14. Но, так или иначе, они подъезжают к больнице. Это тело привезло свою душу на место ссылки. Вот они подъезжают к воротам, шофер затормозил - ему нравится тормозить, он так делает губами: г-т-кх! - и Эйнштейн вышел, открыл дверцу перед Чарльзом и сказал: "Чарльз… Милый, ведь я же очень хочу, чтобы ты вернулся!" Это было как обращение ко времени, да? Вернулся куда? Вернулся в тот городок внизу? Ну, он вернется, конечно, тогда начинается вопрос: каким? Он там будет, он всегда там; в смысле - его помнят, его видят, он разговаривает - это как бы во снах, но они занимают очень много времени. Он есть, он там, он дух, но тело этого духа помещают в закрытую психиатрическую клинику. Эйнштейн плачет-конечно, Эйнштейн плачет. Он говорит: "Чарльз, прости… прощай. Я так хочу, чтобы ты вернулся". А Чарльз - ему же хочется, чтобы Эйнштейн тоже попал к нему? Хочется, конечно, и он… Но как это объяснить - он не знает. Его скоро будут бить, но пока он стоит перед Эйнштейном и не знает, как ему это объяснить. Не может же он ему сказать: "Прими грибов". Потому что ничего принимать не надо, можно же просто знать, кто ты. Перестать играть и знать, кто ты, и всё. И ты оказываешься сам собой. Это дух говорит телу. Но дух говорит запутанно, потому что ему всё слишком ясно. И он говорит: "Я тоже хочу, чтобы ты приходил ко мне почаще. Я люблю тебя, конечно. Хочешь, я буду тебе письма писать? Хочешь, возьми мою переписку с женой?" А Эйнштейн ее уже читал, в университетском суде, когда были разборки, жена всё отнесла. "Ну возьми там, книги мои почитай". А Эйнштейн говорит: "Да, кстати, Чарльз, не вопрос, если тебе нужны будут какие книги, я привезу". Конечно, это грустно, что ж они, только книгами могут общаться? Ну, и то хорошо, там ведь дорога какая длинная, а ну как авто откажет, или типографии выйдут из строя, или сломается теплоизоляция и придется топить книгами, и они сгорят? И Дарвину-то это по фигу, а Эйнштейну-то это страшно. Бедный Эйнштейн.

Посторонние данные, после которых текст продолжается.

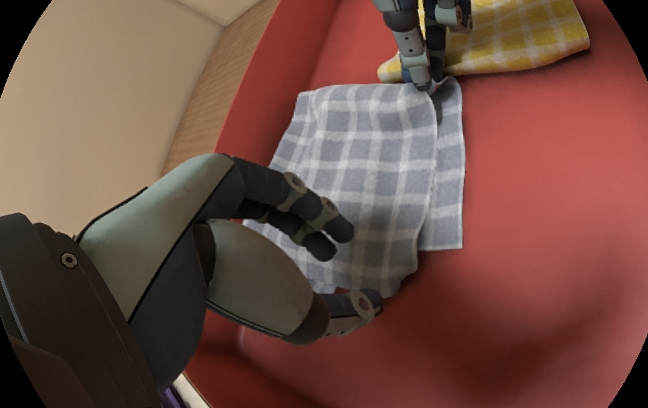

Дарвину больно-нет, сапог не может, а вот расставание может. Он говорит: "Ну, пока". Он может шутить-нет, в этот момент он не шутит.
15. Подходит врач. Теперь Эйнштейну, чтобы приехать к своей душе, придется садиться в машину и даже вызывать шофера, и что-то кому-то объяснять. Это сложно - ну, в его обстановке это сложно. Много звонков по его мобильному члену. Но его тянет - конечно, тело тянет к душе. А Дарвин - он ведь будет и в городке, но теперь место, где они смогут сойтись, будет только в клинике. И хорошо, что он там, хоть как-то определились. Понятно, что где. Эйнштейн едет назад со своим мобильным… ну, понятно. Шофер делает: ту-ту-у-у! - ему же всё равно, дорога идет вниз или вверх. А Дарвина раздевают, укладывают. Ему хорошо. Он дух. И всё. Вся история.
Приложение 1
Рассказ о первом путешествии в Мексику - за пейотом
Я хочу описать свое путешествие зам пейотом в пустыню близ известного города Real de Catorce на севере штата San Luis Potosi в Мексике. Ничего особенного не было в этом путешествии, скажу сразу; это просто путешествие, то есть trip, но что-то тянет меня к рассказу.
… Итак, я приехал в Техас и стал жить в нем, часто сталкиваясь с кактусами, с пейотом, его следами, людьми, книгами - вокруг, чувствуя, что это "его земля". Мексика была под боком, и вот я поехал туда в первых числах апреля, выбрав горы Barranca del Cobre на северо-западе и индейцев Тарахумара ни по какому особенно резону. За пару месяцев до этого я прочитал - вот это важно - книгу Barbara Meyerhoff "Peyote Hunt" - о других индейцах, Уичоль, и их священном, почти ежегоднем походе за пейотом. Они живут на западе Мексики, в горах Sierra Madre, а идут за ним в центр континента, в пустыню, в священную для них страну Wirikuta. Это недели три дороги, если пешком (как они, понятно, всегда ходили - но сейчас часто ездят). Путешествие это-паломничество-очень цельно по структуре, наполнено ритуалами, законами и табу, повторяет мифологическое путешествие предков и т. д. Оно очень сурово физически построено, плюс ко всему мало еды и сна. Уичоль совершают его и сегодня, иногда беря с собой близких им белых, как сто лет назад знаменитого Карла Люмхольца (скандинавского путешественника), саму Барбару Мейерхофф, и есть еще примеры. Уичоль очень близки с пейотом, и в этом они, пожалуй, уникальны. Многие индейцы едят его, но реже и часто со страхом (может быть, плохое слово - во всяком случае, будучи от него значительно дальше). Уичоль делают совершенно потрясающие (по-моему) вещи из шерсти (yarn painting, разноцветная шерсть наклеивается на плоскую основу, выглядит как картина) и из бусин, бисера (какие маски!), и пейот часто фигурирует прямо в центре их произведений. Тарахумара, к которым я ехал, по слухам, чаще покупают пейот у них, чем собирают сами.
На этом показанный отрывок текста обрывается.